Quarterly Report: Are District and U.S. Banks on the Mend?

Michelle Clark Neely

Profits strengthened at Eighth District banks and their national peers in the first quarter of 2010, an indicator that the industry may have hit a turning point. Return on average assets (ROA) climbed 49 basis points to 0.58 percent at District banks in the first quarter; at U.S. peer banks—those with average assets of less than $15 billion—ROA jumped 58 basis points and into positive territory, hitting
0.24 percent. (See table.)

Smaller institutions continue to be more profitable than their larger counterparts. District banks with average assets of less than $1 billion averaged ROA of 0.76 percent in the first quarter; national peer banks in this size category recorded an average ROA of 0.43 percent.

The increase in profitability is the result of modest increases in net interest income and substantial declines in loan loss provisions and non-interest expenses.
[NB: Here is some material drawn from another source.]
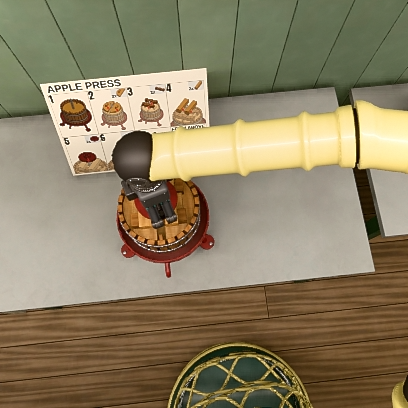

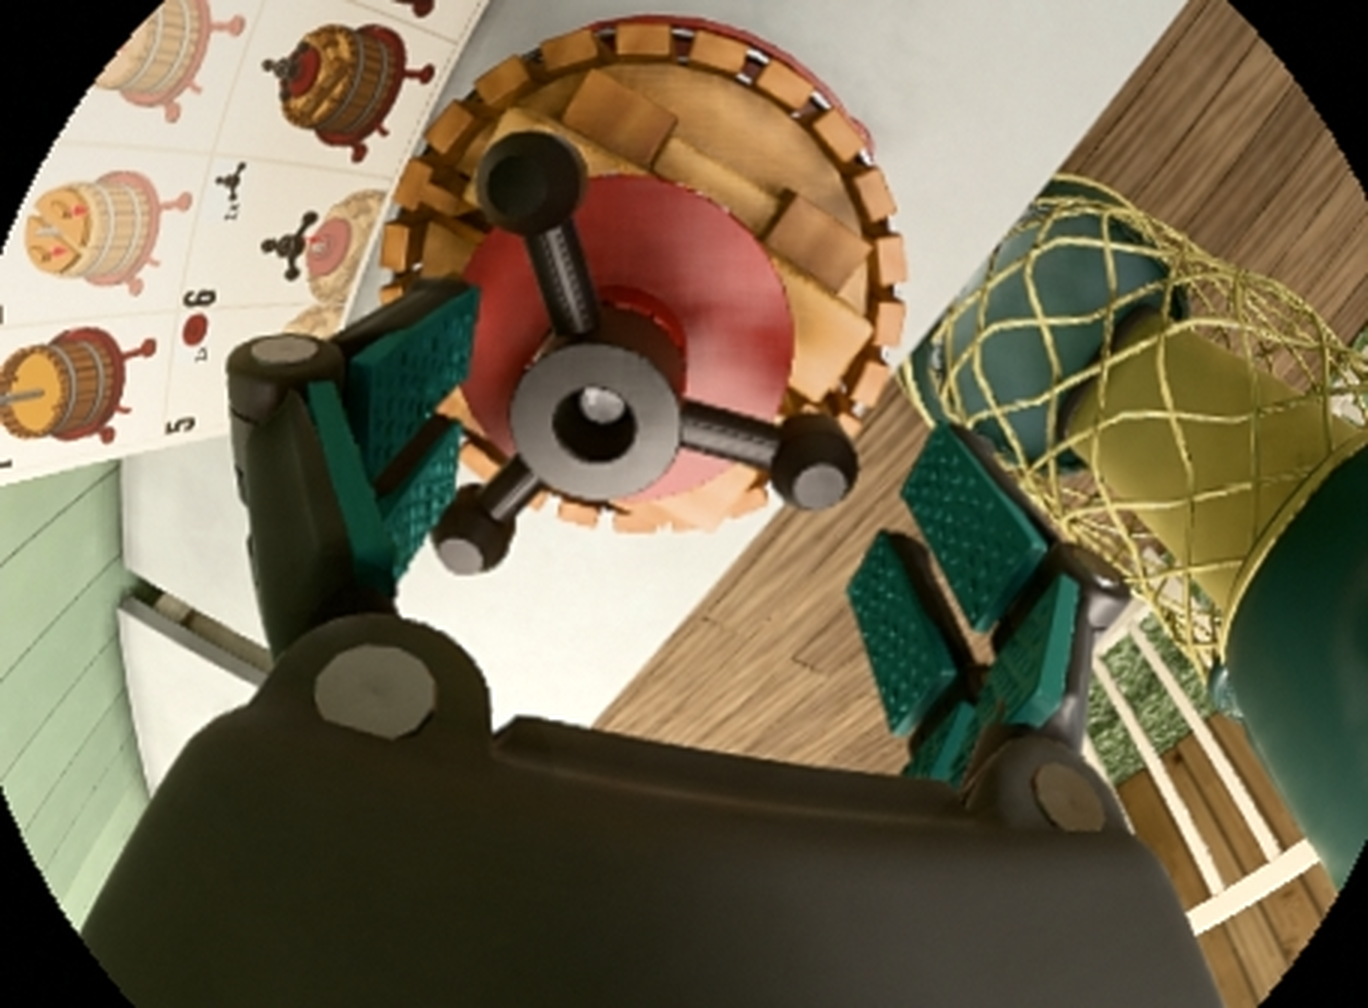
The net interest margin (NIM) rose at both sets of banks to 3.77 percent, an increase of 10 basis points for District banks and 12 basis points for U.S. peer banks. At both sets of banks, declines in interest income were more than offset by declines in interest expense, resulting in rising NIMs.

Net non-interest expense shrunk 19 basis points at District banks and 12 basis points at U.S. peer banks. Although personnel and other non-interest expenses fell and non-interest income increased slightly, the primary factor driving down net non-interest expense was a large reduction in impairment losses for goodwill and other intangible assets, especially at institutions with assets of more than $1 billion.
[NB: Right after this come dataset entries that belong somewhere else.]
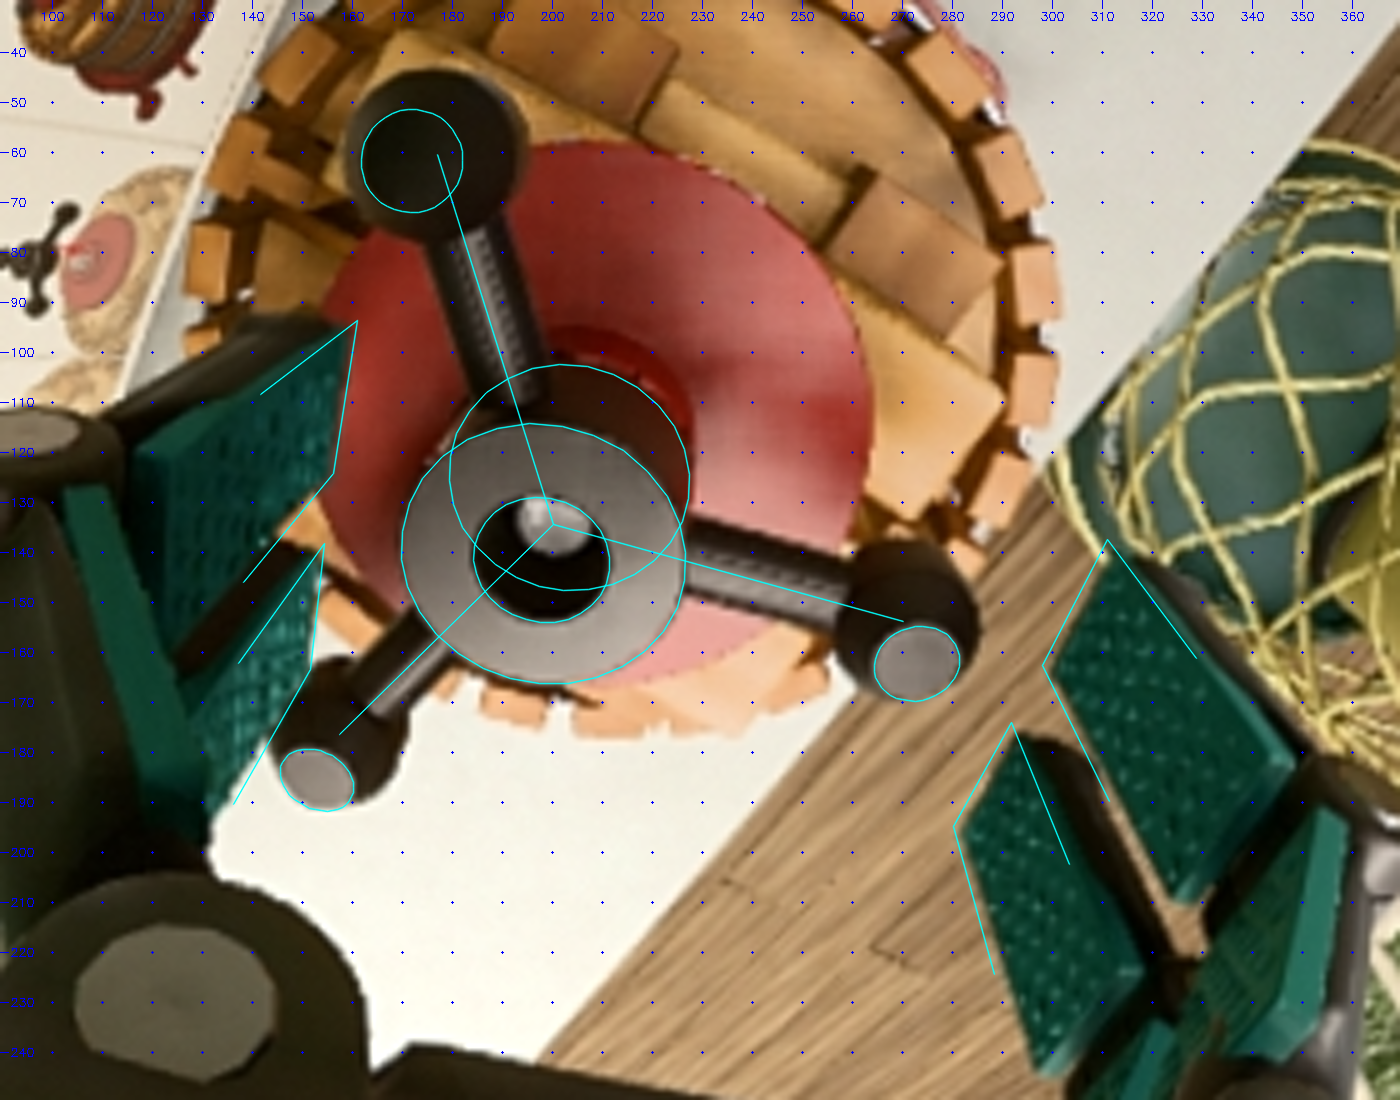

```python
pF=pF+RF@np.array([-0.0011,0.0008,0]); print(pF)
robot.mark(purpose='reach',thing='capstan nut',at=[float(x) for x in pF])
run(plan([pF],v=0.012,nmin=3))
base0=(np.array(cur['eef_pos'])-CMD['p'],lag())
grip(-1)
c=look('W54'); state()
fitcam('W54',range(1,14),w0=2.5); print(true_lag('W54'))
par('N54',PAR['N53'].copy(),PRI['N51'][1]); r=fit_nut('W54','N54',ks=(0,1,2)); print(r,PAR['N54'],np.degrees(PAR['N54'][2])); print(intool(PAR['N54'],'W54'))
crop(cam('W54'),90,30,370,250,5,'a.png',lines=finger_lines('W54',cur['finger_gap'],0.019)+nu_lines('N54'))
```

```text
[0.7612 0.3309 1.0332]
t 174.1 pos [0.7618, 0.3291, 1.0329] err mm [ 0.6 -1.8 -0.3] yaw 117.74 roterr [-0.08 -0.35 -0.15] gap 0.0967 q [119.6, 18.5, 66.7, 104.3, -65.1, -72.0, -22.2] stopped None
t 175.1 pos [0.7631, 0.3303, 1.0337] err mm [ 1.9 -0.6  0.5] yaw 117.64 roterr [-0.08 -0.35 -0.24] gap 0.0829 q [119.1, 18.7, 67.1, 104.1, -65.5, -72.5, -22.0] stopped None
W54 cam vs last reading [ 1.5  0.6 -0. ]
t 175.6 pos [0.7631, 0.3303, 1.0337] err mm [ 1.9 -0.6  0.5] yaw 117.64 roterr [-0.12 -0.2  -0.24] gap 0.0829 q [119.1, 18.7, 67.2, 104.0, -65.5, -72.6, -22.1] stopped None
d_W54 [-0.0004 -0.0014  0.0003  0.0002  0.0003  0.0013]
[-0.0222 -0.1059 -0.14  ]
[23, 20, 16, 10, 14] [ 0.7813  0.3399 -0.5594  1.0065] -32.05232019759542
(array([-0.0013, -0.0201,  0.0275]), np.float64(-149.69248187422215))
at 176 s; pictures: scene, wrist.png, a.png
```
A substantial reduction in loan loss provisions, however, was the dominant determinant for the large uptick in earnings. Loan loss provisions as a percent of average assets fell 30 basis points at District banks and a staggering 46 basis points at U.S. peer banks in the first quarter. Some of that decline no doubt reflects a ratcheting back of normal end-of-year accounting adjustments.

The drop in loan loss provisions does not seem to be related to improvements in asset quality, especially at the District level. The ratio of nonperforming loans to total loans rose 22 basis points to 3.08 percent in the first quarter at District banks and was up 10 basis points to 4.25 percent at U.S. peer banks. Among the three major categories of bank loans—real estate, commercial and industrial, and consumer—only consumer loans showed a drop in delinquency status. Nonperforming loan rates in the real estate portfolio continue to rise, especially in the commercial area. More than 11 percent of all District construction and land development loans were nonperforming at the end of March; for U.S. peer banks, the ratio topped 15 percent.

The large decline in loan loss provisions and continued increases in nonperforming loans put more downward pressure on the District’s coverage ratio (the ratio of loan loss reserves to nonperforming loans). The ratio declined 364 basis points to 62.42 percent, indicating about 62 cents are in reserve for every dollar of nonperforming loans. For U.S. peer banks, the coverage ratio increased slightly, but at 53.76 percent, remains well below the District’s ratio.

The District’s average leverage ratio remained virtually unchanged in the first quarter at 8.83 percent. For U.S. peer banks, the average leverage ratio rose 12 basis points to 9.14 percent.

Earnings Are Up but So Is Loan Delinquency

  1Q 2009 4Q 2009 1Q 2010
Return on Average Assets
District Banks 0.18% 0.09% 0.58%
Peer Banks -0.10 -0.34 0.24
Net Interest Margin
District Banks 3.63 3.67 3.77
Peer Banks 3.56 3.65 3.77
Loan Loss Provision Ratio
District Banks 0.90 1.07 0.77
Peer Banks 1.32 1.58 1.12
Nonperforming Loans Ratio
District Banks 2.19 2.86 3.08
Peer Banks 3.32 4.15 4.25

SOURCE: Reports of Condition and Income for Insured Commercial Banks

Note: Banks with assets of more than $15 billion have been excluded from the analysis.
All earnings ratios are annualized and use year-to-date average assets or average earning assets in the denominator. Nonperforming loans are those 90 days or more past due or in nonaccrual status.